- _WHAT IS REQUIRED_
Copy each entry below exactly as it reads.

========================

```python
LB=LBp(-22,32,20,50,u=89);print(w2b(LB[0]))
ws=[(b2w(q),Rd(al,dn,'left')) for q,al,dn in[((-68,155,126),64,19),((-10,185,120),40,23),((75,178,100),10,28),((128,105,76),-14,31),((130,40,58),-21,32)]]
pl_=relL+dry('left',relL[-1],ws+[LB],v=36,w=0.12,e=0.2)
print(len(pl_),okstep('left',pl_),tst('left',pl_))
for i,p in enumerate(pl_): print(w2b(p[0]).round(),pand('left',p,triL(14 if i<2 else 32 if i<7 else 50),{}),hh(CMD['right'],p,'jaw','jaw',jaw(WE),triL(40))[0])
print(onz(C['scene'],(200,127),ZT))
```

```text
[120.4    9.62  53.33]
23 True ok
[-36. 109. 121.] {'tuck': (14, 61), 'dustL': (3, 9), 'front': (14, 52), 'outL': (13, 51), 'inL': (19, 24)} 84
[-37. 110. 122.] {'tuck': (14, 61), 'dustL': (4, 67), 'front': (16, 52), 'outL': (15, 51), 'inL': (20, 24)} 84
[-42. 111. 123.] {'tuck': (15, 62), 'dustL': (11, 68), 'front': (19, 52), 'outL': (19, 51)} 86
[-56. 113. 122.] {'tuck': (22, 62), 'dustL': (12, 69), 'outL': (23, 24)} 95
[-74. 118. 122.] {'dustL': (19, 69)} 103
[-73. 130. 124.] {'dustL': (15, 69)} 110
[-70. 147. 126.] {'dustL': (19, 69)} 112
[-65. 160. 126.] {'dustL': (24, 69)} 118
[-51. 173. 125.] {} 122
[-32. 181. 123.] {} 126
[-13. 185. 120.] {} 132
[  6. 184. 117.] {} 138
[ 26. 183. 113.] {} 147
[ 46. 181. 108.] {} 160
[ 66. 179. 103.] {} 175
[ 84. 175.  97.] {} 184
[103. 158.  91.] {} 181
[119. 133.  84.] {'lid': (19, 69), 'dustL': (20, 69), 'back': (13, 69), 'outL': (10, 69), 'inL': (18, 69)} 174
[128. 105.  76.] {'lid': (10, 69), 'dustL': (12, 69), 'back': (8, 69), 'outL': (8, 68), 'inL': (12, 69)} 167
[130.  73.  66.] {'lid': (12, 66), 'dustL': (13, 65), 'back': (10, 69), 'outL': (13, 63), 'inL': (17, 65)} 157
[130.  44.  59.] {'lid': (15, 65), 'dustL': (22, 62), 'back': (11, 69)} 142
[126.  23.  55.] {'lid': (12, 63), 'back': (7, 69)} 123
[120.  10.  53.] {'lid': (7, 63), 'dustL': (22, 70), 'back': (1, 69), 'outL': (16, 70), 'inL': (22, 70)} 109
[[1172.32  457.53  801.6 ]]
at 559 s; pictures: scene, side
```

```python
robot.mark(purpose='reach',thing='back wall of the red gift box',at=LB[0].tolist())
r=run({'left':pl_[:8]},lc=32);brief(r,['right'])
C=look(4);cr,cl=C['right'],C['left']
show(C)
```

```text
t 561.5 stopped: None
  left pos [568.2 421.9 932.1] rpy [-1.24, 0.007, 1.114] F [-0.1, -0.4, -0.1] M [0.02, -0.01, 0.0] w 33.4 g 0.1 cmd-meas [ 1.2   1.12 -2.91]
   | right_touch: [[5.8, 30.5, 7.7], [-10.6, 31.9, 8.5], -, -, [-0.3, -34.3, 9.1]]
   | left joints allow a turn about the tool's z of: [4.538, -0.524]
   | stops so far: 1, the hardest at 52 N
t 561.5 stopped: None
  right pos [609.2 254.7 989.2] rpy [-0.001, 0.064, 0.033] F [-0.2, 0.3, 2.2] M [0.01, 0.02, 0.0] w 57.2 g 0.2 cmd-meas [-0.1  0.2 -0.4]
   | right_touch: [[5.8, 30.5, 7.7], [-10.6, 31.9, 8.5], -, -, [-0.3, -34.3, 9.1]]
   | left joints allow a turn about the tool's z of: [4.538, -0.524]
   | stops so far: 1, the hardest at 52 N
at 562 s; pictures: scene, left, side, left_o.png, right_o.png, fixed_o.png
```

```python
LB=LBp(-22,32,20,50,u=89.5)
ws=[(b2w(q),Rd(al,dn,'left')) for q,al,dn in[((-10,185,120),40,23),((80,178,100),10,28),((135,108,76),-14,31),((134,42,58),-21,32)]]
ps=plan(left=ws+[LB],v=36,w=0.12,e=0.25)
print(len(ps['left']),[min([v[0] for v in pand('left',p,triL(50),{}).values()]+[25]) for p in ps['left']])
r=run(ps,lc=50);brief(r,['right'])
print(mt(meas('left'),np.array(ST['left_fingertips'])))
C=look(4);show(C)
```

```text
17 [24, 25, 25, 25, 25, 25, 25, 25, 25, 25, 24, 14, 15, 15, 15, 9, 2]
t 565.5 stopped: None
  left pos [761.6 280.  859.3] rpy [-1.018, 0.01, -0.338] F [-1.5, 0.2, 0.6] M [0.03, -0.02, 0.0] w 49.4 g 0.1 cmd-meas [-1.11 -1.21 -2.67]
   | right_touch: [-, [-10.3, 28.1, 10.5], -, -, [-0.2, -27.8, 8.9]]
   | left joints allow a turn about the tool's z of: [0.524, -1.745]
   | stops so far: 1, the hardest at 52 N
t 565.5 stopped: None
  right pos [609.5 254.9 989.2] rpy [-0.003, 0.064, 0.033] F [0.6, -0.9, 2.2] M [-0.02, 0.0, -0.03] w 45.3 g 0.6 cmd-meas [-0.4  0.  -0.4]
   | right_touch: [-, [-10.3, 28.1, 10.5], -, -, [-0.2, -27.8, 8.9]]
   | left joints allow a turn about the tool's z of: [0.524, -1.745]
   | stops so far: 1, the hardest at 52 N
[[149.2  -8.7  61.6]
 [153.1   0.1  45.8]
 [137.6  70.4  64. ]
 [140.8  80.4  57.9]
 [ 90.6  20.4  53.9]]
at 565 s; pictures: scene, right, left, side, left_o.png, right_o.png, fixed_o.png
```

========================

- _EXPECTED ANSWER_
```python
LB=LBp(-22,32,20,50,u=89);print(w2b(LB[0]))
ws=[(b2w(q),Rd(al,dn,'left')) for q,al,dn in[((-68,155,126),64,19),((-10,185,120),40,23),((75,178,100),10,28),((128,105,76),-14,31),((130,40,58),-21,32)]]
pl_=relL+dry('left',relL[-1],ws+[LB],v=36,w=0.12,e=0.2)
print(len(pl_),okstep('left',pl_),tst('left',pl_))
for i,p in enumerate(pl_): print(w2b(p[0]).round(),pand('left',p,triL(14 if i<2 else 32 if i<7 else 50),{}),hh(CMD['right'],p,'jaw','jaw',jaw(WE),triL(40))[0])
print(onz(C['scene'],(200,127),ZT))
```

```text
[120.4    9.62  53.33]
23 True ok
[-36. 109. 121.] {'tuck': (14, 61), 'dustL': (3, 9), 'front': (14, 52), 'outL': (13, 51), 'inL': (19, 24)} 84
[-37. 110. 122.] {'tuck': (14, 61), 'dustL': (4, 67), 'front': (16, 52), 'outL': (15, 51), 'inL': (20, 24)} 84
[-42. 111. 123.] {'tuck': (15, 62), 'dustL': (11, 68), 'front': (19, 52), 'outL': (19, 51)} 86
[-56. 113. 122.] {'tuck': (22, 62), 'dustL': (12, 69), 'outL': (23, 24)} 95
[-74. 118. 122.] {'dustL': (19, 69)} 103
[-73. 130. 124.] {'dustL': (15, 69)} 110
[-70. 147. 126.] {'dustL': (19, 69)} 112
[-65. 160. 126.] {'dustL': (24, 69)} 118
[-51. 173. 125.] {} 122
[-32. 181. 123.] {} 126
[-13. 185. 120.] {} 132
[  6. 184. 117.] {} 138
[ 26. 183. 113.] {} 147
[ 46. 181. 108.] {} 160
[ 66. 179. 103.] {} 175
[ 84. 175.  97.] {} 184
[103. 158.  91.] {} 181
[119. 133.  84.] {'lid': (19, 69), 'dustL': (20, 69), 'back': (13, 69), 'outL': (10, 69), 'inL': (18, 69)} 174
[128. 105.  76.] {'lid': (10, 69), 'dustL': (12, 69), 'back': (8, 69), 'outL': (8, 68), 'inL': (12, 69)} 167
[130.  73.  66.] {'lid': (12, 66), 'dustL': (13, 65), 'back': (10, 69), 'outL': (13, 63), 'inL': (17, 65)} 157
[130.  44.  59.] {'lid': (15, 65), 'dustL': (22, 62), 'back': (11, 69)} 142
[126.  23.  55.] {'lid': (12, 63), 'back': (7, 69)} 123
[120.  10.  53.] {'lid': (7, 63), 'dustL': (22, 70), 'back': (1, 69), 'outL': (16, 70), 'inL': (22, 70)} 109
[[1172.32  457.53  801.6 ]]
at 559 s; pictures: scene, side
```

```python
robot.mark(purpose='reach',thing='back wall of the red gift box',at=LB[0].tolist())
r=run({'left':pl_[:8]},lc=32);brief(r,['right'])
C=look(4);cr,cl=C['right'],C['left']
show(C)
```

```text
t 561.5 stopped: None
  left pos [568.2 421.9 932.1] rpy [-1.24, 0.007, 1.114] F [-0.1, -0.4, -0.1] M [0.02, -0.01, 0.0] w 33.4 g 0.1 cmd-meas [ 1.2   1.12 -2.91]
   | right_touch: [[5.8, 30.5, 7.7], [-10.6, 31.9, 8.5], -, -, [-0.3, -34.3, 9.1]]
   | left joints allow a turn about the tool's z of: [4.538, -0.524]
   | stops so far: 1, the hardest at 52 N
t 561.5 stopped: None
  right pos [609.2 254.7 989.2] rpy [-0.001, 0.064, 0.033] F [-0.2, 0.3, 2.2] M [0.01, 0.02, 0.0] w 57.2 g 0.2 cmd-meas [-0.1  0.2 -0.4]
   | right_touch: [[5.8, 30.5, 7.7], [-10.6, 31.9, 8.5], -, -, [-0.3, -34.3, 9.1]]
   | left joints allow a turn about the tool's z of: [4.538, -0.524]
   | stops so far: 1, the hardest at 52 N
at 562 s; pictures: scene, left, side, left_o.png, right_o.png, fixed_o.png
```

```python
LB=LBp(-22,32,20,50,u=89.5)
ws=[(b2w(q),Rd(al,dn,'left')) for q,al,dn in[((-10,185,120),40,23),((80,178,100),10,28),((135,108,76),-14,31),((134,42,58),-21,32)]]
ps=plan(left=ws+[LB],v=36,w=0.12,e=0.25)
print(len(ps['left']),[min([v[0] for v in pand('left',p,triL(50),{}).values()]+[25]) for p in ps['left']])
r=run(ps,lc=50);brief(r,['right'])
print(mt(meas('left'),np.array(ST['left_fingertips'])))
C=look(4);show(C)
```

```text
17 [24, 25, 25, 25, 25, 25, 25, 25, 25, 25, 24, 14, 15, 15, 15, 9, 2]
t 565.5 stopped: None
  left pos [761.6 280.  859.3] rpy [-1.018, 0.01, -0.338] F [-1.5, 0.2, 0.6] M [0.03, -0.02, 0.0] w 49.4 g 0.1 cmd-meas [-1.11 -1.21 -2.67]
   | right_touch: [-, [-10.3, 28.1, 10.5], -, -, [-0.2, -27.8, 8.9]]
   | left joints allow a turn about the tool's z of: [0.524, -1.745]
   | stops so far: 1, the hardest at 52 N
t 565.5 stopped: None
  right pos [609.5 254.9 989.2] rpy [-0.003, 0.064, 0.033] F [0.6, -0.9, 2.2] M [-0.02, 0.0, -0.03] w 45.3 g 0.6 cmd-meas [-0.4  0.  -0.4]
   | right_touch: [-, [-10.3, 28.1, 10.5], -, -, [-0.2, -27.8, 8.9]]
   | left joints allow a turn about the tool's z of: [0.524, -1.745]
   | stops so far: 1, the hardest at 52 N
[[149.2  -8.7  61.6]
 [153.1   0.1  45.8]
 [137.6  70.4  64. ]
 [140.8  80.4  57.9]
 [ 90.6  20.4  53.9]]
at 565 s; pictures: scene, right, left, side, left_o.png, right_o.png, fixed_o.png
```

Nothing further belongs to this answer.